Orígenes de los campos electromagnéticos

Los seres vivos han estado expuestos a influencias electromagnéticas desde que existen: la luz del sol, los rayos cósmicos y otras, son radiaciones naturales de diferente naturaleza. sin embargo, se sospecha únicamente a los campos creados por la acción humana.

Campos electromagnéticos de origen natural

Los campos electromagnéticos están presentes en todas partes, aunque son invisibles en general al ojo humano.
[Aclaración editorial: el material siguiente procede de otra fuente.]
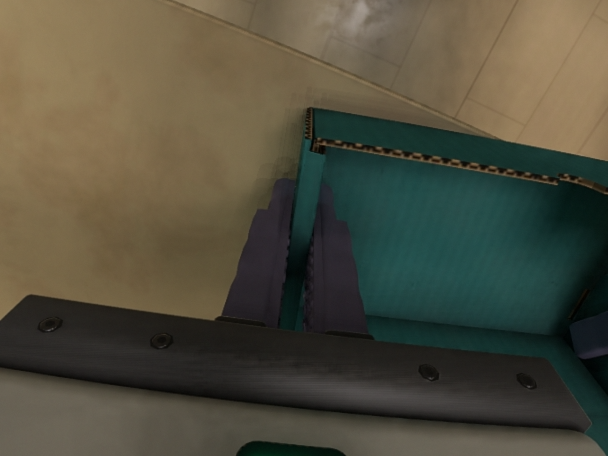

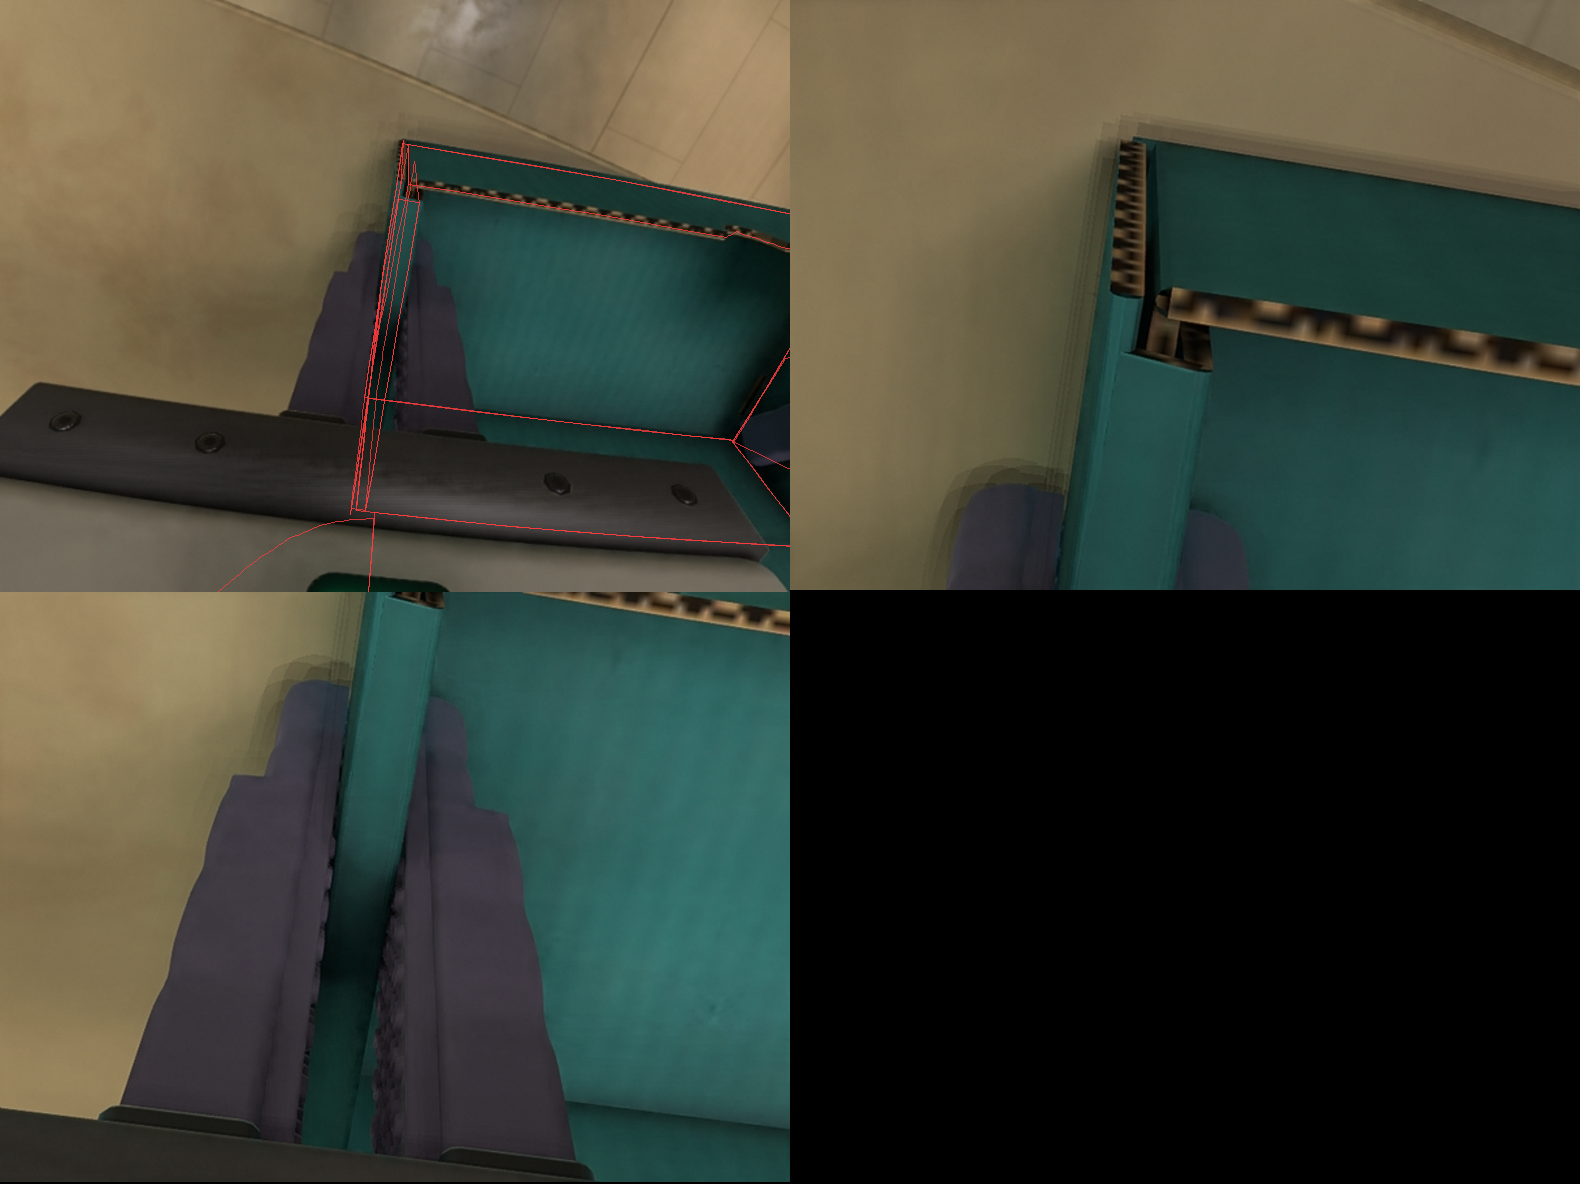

Se producen campos eléctricos por la acumulación de cargas eléctricas en la atmósfera asociadas a las tormentas con aparato eléctrico.​ El campo magnético terrestre hace que la aguja de una brújula se oriente en el eje norte-sur, y lo usan algunas aves y peces para su orientación.​

Sin embargo, hacia principios del siglo XX, el control de la zona inferior (radiofrecuencia) del espectro electromagnético propició el inicio de una actividad productiva sobre dicho fenómeno, en particular la transmisión de sonido (radio) e imágenes (televisión).

Campos electromagnéticos de origen humano

Además de las fuentes naturales, el espectro electromagnético también incluye campos generados por la acción humana. Por ejemplo, los rayos X se usan para diagnosticar fracturas de huesos.

El espectro electromagnético es el rango de frecuencias en que se incluyen todas las radiaciones electromagnéticas, desde las frecuencias más altas a las más bajas. En la parte superior del espectro están los rayos X y los rayos gamma, de mayor frecuencia, y al final se encuentran los campos eléctricos y magnéticos de baja frecuencia. Estas radiaciones pueden ser divididas en 3 grupos principales:

Radiación electromagnética indirectamente ionizante: peligrosa porque puede inducir a cambios moleculares debido a la gran cantidad de energía almacenada en las ondas de alta frecuencia. Aquí se encuentran los rayos ultravioletas, los rayos X y los gamma.

Visible: es el rango de frecuencias que pueden percibir los ojos humanos, y se corresponde aproximadamente con los colores del arco iris.

Radiación no ionizante: este rango de frecuencias produce efectos térmicos e incluye a los rayos infrarrojos, las microondas y las radiofrecuencias. Los efectos nocivos de este tipo de radiación están sujetos a una amplia discusión y a extensa investigación.